Informasi yang menyebar di masyarakat luas baru-baru ini menyebutkan adanya peluang pendaftaran lowongan pekerjaan di Perusahaan Listrik Negara (PLN) yang dapat diakses dengan mudah hanya melalui aplikasi percakapan WhatsApp. Klaim tersebut secara masif beredar dalam bentuk pesan berantai, lengkap dengan tautan formulir digital dan janji panggilan wawancara tanpa melalui tahapan seleksi konvensional. Verifikasi forensik dilakukan untuk menguji kebenaran informasi ini secara menyeluruh, merujuk pada dokumen resmi dan pernyataan otoritatif dari perusahaan.

Detil Klaim yang Beredar

Pesan yang ditelusuri berisi narasi bahwa PLN sedang membuka rekrutmen besar-besaran untuk berbagai posisi, mulai dari lulusan SMA hingga sarjana, dengan syarat yang sangat minimal. Calon pelamar diminta untuk mengisi data pribadi melalui formulir yang disematkan dalam pesan WhatsApp tersebut. Selain itu, pesan itu menyertakan instruksi untuk meneruskan informasi ke sejumlah grup percakapan agar bisa segera diproses. Pola ini merupakan ciri umum dari modus penipuan berbasis rantai pesan (viral scam). Tidak ada pengumuman resmi yang menyertai pesan tersebut, dan identitas pengirim tidak dapat diverifikasi secara kelembagaan.

Penelusuran Melalui Saluran Resmi

Berdasarkan verifikasi yang mengacu pada Undang-Undang Keterbukaan Informasi Publik dan prosedur rekrutmen Badan Usaha Milik Negara (BUMN), setiap proses penerimaan pegawai harus diumumkan melalui kanal yang sah. PLN secara jelas menetapkan bahwa seluruh informasi lowongan kerja hanya disebarluaskan melalui situs web resmi rekrutmen di alamat rekrutmen.pln.co.id, serta akun media sosial terverifikasi milik perusahaan. Ketika dilakukan pemeriksaan pada tanggal penelusuran, kedua sumber tersebut tidak memuat informasi atau tautan pendaftaran yang mengarah ke formulir WhatsApp.

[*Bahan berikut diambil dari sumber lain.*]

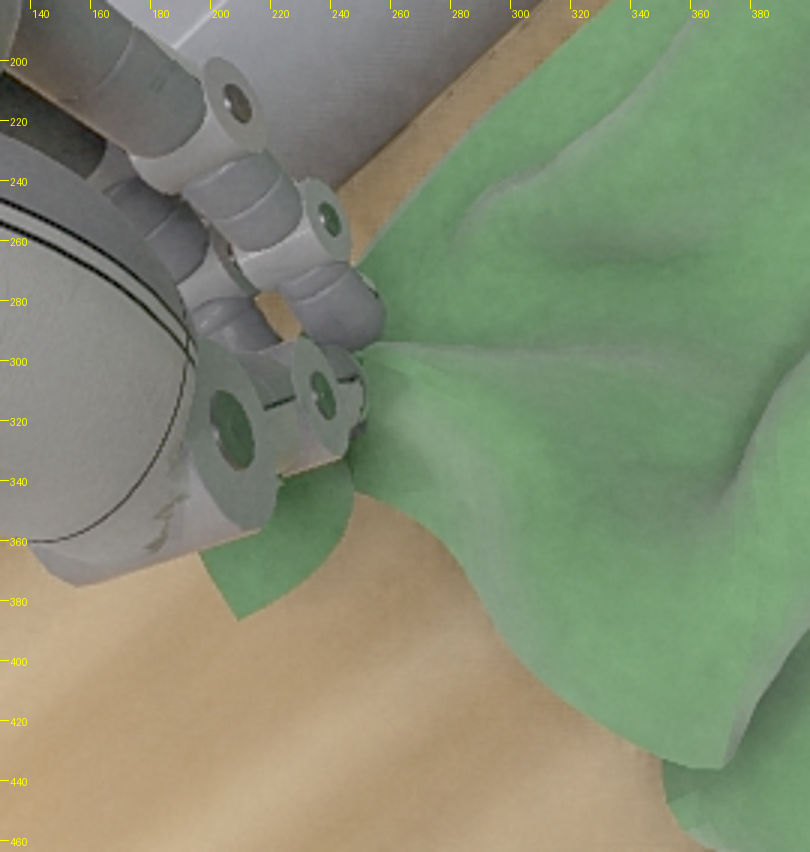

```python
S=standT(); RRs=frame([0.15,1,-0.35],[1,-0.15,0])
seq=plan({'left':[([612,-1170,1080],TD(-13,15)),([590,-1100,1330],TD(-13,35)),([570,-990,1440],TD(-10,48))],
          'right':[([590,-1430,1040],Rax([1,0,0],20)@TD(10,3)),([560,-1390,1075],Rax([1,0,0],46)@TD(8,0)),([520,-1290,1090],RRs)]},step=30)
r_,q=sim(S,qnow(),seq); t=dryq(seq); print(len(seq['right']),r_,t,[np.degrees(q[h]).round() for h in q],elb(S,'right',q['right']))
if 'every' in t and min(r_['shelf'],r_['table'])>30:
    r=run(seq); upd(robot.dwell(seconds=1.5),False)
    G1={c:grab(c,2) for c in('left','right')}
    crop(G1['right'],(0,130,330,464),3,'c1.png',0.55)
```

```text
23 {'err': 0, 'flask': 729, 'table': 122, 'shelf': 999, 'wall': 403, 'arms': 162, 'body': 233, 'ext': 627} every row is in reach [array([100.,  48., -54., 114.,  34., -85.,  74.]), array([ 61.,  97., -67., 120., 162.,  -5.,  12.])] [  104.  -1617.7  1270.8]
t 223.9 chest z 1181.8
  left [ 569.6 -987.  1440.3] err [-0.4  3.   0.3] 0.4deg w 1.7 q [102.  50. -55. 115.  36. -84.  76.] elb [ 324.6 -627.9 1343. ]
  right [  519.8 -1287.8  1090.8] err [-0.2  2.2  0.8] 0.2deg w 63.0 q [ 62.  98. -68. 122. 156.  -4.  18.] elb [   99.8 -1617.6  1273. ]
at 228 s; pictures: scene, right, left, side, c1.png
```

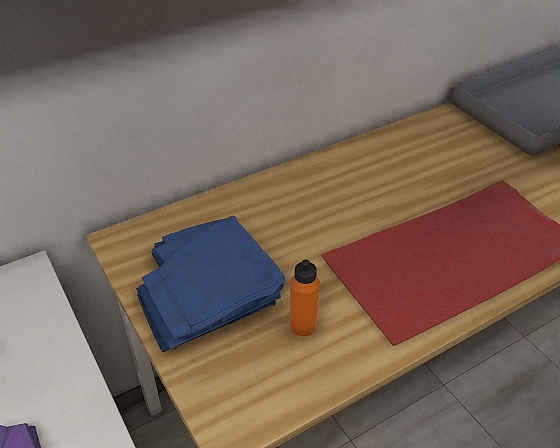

Fakta ini diperkuat dengan pengecekan terhadap dokumen pengumuman rekrutmen terakhir yang dipublikasikan oleh PLN. Dokumen tersebut secara eksplisit mencantumkan mekanisme daring terpusat dan melarang keras penggunaan jalur komunikasi di luar platform resmi. Tidak terdapat satu pun klausa yang mengizinkan proses administrasi melalui aplikasi percakapan pribadi seperti WhatsApp. Seluruh komunikasi resmi terkait rekrutmen dipastikan menggunakan domain surat elektronik berakhiran @pln.co.id.

Konfirmasi kepada Otoritas Perusahaan

Langkah verifikasi berikutnya dilakukan dengan menelaah rilis pers dan pernyataan resmi PLN yang diterbitkan untuk menangkal modus serupa di masa lalu. Manajemen PLN secara berulang kali menegaskan bahwa perusahaan tidak pernah memungut biaya dalam bentuk apa pun selama proses rekrutmen, termasuk biaya administrasi, transportasi, atau akomodasi. Perusahaan juga tidak pernah bekerja sama dengan agen perjalanan, biro perjalanan, atau individu perantara untuk memfasilitasi proses seleksi. Klaim yang memanfaatkan WhatsApp untuk mengumpulkan data pribadi masyarakat dinilai sebagai tindakan penipuan yang merugikan dan mencoreng nama baik institusi.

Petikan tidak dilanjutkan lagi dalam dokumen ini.